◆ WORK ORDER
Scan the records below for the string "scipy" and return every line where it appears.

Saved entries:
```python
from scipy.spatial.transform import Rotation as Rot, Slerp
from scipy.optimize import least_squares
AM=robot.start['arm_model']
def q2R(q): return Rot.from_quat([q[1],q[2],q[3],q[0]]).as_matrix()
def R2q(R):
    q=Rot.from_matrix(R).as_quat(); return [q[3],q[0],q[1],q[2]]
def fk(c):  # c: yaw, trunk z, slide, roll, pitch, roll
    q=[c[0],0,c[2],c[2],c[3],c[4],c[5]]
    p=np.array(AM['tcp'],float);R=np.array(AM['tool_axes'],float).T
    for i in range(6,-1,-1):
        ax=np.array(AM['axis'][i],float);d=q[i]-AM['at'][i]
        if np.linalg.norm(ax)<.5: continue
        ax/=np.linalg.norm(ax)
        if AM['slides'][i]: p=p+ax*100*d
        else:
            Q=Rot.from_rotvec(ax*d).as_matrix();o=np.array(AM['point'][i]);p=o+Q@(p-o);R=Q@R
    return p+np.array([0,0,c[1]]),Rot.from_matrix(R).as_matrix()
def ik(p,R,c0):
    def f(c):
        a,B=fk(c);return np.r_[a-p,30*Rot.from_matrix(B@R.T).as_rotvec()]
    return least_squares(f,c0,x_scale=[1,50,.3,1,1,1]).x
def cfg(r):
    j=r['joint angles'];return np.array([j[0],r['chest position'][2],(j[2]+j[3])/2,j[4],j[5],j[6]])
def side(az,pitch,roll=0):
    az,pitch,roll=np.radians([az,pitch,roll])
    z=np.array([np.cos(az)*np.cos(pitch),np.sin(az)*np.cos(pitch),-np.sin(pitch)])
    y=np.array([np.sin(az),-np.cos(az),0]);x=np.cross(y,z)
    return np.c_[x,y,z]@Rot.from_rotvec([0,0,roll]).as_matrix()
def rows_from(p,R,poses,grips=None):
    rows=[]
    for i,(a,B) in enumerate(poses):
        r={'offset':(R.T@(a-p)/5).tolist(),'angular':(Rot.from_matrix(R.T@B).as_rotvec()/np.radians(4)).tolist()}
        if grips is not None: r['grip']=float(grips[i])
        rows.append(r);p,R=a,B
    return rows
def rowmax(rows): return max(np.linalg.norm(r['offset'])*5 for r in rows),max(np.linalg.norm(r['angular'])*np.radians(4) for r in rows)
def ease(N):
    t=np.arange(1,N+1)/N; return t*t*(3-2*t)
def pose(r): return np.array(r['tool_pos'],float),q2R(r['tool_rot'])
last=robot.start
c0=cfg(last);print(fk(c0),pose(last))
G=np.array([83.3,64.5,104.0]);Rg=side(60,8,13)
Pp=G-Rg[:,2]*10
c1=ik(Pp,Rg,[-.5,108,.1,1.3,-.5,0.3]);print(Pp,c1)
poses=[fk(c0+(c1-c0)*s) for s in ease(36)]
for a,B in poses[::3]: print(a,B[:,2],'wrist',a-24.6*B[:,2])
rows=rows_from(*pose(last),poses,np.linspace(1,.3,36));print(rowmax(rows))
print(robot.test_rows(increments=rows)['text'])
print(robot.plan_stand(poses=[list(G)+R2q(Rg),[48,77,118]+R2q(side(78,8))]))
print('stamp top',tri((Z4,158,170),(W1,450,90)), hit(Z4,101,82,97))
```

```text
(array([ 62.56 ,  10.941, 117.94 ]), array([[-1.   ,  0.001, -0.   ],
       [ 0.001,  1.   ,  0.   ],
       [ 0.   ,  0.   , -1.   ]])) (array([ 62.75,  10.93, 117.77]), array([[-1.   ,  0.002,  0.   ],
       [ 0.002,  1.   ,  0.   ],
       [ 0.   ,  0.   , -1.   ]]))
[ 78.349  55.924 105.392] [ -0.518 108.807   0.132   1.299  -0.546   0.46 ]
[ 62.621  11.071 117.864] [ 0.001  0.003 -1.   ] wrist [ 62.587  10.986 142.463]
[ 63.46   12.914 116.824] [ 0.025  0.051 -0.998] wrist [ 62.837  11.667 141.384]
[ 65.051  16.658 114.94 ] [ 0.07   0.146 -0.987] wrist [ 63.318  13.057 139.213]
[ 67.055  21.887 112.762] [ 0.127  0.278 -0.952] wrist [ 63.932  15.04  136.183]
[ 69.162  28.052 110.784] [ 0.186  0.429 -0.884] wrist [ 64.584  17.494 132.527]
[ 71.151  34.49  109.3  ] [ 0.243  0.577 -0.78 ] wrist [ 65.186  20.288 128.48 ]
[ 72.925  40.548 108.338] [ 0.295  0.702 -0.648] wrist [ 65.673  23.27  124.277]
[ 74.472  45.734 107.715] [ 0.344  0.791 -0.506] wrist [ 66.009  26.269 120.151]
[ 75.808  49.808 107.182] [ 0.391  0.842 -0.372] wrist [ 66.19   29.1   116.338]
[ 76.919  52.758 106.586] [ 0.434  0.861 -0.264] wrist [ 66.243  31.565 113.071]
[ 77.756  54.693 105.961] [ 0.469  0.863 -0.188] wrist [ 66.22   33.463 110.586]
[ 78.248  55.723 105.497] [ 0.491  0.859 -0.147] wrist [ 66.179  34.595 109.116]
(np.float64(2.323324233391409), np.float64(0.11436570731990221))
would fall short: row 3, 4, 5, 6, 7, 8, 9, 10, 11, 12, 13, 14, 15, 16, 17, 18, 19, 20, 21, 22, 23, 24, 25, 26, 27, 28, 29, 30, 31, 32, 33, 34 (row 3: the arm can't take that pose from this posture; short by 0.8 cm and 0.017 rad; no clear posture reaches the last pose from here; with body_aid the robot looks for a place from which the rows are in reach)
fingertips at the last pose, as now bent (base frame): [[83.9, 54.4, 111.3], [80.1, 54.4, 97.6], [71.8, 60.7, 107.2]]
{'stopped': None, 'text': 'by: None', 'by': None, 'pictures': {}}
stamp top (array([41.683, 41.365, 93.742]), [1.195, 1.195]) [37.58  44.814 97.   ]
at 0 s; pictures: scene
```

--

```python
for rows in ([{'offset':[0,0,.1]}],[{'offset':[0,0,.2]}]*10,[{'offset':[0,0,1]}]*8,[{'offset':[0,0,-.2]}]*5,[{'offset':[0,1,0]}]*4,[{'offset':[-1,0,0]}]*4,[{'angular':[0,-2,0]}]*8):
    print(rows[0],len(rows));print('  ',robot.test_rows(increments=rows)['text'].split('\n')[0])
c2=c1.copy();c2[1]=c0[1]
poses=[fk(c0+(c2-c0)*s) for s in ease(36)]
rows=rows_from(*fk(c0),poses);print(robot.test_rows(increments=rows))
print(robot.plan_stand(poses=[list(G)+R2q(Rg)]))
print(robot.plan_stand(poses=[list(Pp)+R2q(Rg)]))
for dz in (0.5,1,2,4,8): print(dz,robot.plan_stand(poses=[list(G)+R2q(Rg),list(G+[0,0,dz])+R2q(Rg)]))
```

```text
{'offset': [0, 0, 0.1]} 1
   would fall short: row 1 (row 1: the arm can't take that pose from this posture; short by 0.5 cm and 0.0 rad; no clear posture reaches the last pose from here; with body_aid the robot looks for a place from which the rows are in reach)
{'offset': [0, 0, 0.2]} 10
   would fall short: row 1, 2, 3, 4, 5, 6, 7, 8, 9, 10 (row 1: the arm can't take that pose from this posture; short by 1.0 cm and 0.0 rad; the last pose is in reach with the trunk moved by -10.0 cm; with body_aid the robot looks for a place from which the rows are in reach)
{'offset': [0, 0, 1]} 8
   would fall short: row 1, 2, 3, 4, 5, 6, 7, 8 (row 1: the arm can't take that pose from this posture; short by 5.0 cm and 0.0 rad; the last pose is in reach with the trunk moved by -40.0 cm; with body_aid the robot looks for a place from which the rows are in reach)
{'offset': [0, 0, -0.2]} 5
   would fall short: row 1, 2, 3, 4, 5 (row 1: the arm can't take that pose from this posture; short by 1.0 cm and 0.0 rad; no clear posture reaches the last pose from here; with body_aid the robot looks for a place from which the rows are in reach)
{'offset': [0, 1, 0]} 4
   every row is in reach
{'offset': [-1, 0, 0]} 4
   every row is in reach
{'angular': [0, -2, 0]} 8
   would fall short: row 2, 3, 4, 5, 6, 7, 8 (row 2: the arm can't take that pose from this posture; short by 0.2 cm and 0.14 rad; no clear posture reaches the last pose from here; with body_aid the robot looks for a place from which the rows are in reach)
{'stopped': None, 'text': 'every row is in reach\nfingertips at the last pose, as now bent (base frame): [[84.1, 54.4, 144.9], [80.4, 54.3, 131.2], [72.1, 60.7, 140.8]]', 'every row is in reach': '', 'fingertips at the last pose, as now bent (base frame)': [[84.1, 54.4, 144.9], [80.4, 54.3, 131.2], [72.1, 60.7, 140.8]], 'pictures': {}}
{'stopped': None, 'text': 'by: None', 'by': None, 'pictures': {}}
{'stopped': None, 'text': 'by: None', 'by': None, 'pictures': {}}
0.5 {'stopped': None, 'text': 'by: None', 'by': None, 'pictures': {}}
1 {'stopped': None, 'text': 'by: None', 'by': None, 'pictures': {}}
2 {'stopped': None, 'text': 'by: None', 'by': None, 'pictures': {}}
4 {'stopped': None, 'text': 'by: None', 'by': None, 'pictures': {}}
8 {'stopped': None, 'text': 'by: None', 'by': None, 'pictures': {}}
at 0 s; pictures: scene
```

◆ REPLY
from scipy.spatial.transform import Rotation as Rot, Slerp
from scipy.optimize import least_squares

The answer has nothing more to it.